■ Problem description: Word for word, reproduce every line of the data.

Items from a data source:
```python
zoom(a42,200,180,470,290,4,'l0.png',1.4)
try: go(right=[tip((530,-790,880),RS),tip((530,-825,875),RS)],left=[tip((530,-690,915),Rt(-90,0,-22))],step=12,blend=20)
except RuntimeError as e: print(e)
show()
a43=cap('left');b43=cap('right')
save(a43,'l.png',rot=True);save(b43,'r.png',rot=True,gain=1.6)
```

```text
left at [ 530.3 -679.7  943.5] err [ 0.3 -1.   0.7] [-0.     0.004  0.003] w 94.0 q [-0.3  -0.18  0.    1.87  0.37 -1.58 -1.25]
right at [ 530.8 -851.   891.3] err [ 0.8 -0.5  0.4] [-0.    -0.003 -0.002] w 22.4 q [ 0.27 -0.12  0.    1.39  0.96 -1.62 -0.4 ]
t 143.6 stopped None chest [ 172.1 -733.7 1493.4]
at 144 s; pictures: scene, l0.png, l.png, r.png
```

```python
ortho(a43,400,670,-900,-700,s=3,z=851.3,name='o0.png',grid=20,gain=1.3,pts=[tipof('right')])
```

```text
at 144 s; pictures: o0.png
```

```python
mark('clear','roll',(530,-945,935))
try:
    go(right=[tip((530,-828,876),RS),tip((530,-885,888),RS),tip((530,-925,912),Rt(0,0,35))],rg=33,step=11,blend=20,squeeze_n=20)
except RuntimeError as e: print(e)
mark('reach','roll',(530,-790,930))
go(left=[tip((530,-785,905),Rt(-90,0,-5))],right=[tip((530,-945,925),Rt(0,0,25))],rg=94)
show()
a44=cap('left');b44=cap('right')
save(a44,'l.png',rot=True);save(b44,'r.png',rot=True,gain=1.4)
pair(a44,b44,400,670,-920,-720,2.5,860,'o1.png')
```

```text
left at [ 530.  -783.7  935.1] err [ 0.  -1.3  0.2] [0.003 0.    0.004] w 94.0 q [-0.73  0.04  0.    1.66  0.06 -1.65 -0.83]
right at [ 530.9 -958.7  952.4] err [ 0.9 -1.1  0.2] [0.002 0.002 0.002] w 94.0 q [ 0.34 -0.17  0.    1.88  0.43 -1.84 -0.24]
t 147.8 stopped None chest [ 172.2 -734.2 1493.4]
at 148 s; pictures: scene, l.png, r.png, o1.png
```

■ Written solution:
```python
zoom(a42,200,180,470,290,4,'l0.png',1.4)
try: go(right=[tip((530,-790,880),RS),tip((530,-825,875),RS)],left=[tip((530,-690,915),Rt(-90,0,-22))],step=12,blend=20)
except RuntimeError as e: print(e)
show()
a43=cap('left');b43=cap('right')
save(a43,'l.png',rot=True);save(b43,'r.png',rot=True,gain=1.6)
```

```text
left at [ 530.3 -679.7  943.5] err [ 0.3 -1.   0.7] [-0.     0.004  0.003] w 94.0 q [-0.3  -0.18  0.    1.87  0.37 -1.58 -1.25]
right at [ 530.8 -851.   891.3] err [ 0.8 -0.5  0.4] [-0.    -0.003 -0.002] w 22.4 q [ 0.27 -0.12  0.    1.39  0.96 -1.62 -0.4 ]
t 143.6 stopped None chest [ 172.1 -733.7 1493.4]
at 144 s; pictures: scene, l0.png, l.png, r.png
```

```python
ortho(a43,400,670,-900,-700,s=3,z=851.3,name='o0.png',grid=20,gain=1.3,pts=[tipof('right')])
```

```text
at 144 s; pictures: o0.png
```

```python
mark('clear','roll',(530,-945,935))
try:
    go(right=[tip((530,-828,876),RS),tip((530,-885,888),RS),tip((530,-925,912),Rt(0,0,35))],rg=33,step=11,blend=20,squeeze_n=20)
except RuntimeError as e: print(e)
mark('reach','roll',(530,-790,930))
go(left=[tip((530,-785,905),Rt(-90,0,-5))],right=[tip((530,-945,925),Rt(0,0,25))],rg=94)
show()
a44=cap('left');b44=cap('right')
save(a44,'l.png',rot=True);save(b44,'r.png',rot=True,gain=1.4)
pair(a44,b44,400,670,-920,-720,2.5,860,'o1.png')
```

```text
left at [ 530.  -783.7  935.1] err [ 0.  -1.3  0.2] [0.003 0.    0.004] w 94.0 q [-0.73  0.04  0.    1.66  0.06 -1.65 -0.83]
right at [ 530.9 -958.7  952.4] err [ 0.9 -1.1  0.2] [0.002 0.002 0.002] w 94.0 q [ 0.34 -0.17  0.    1.88  0.43 -1.84 -0.24]
t 147.8 stopped None chest [ 172.2 -734.2 1493.4]
at 148 s; pictures: scene, l.png, r.png, o1.png
```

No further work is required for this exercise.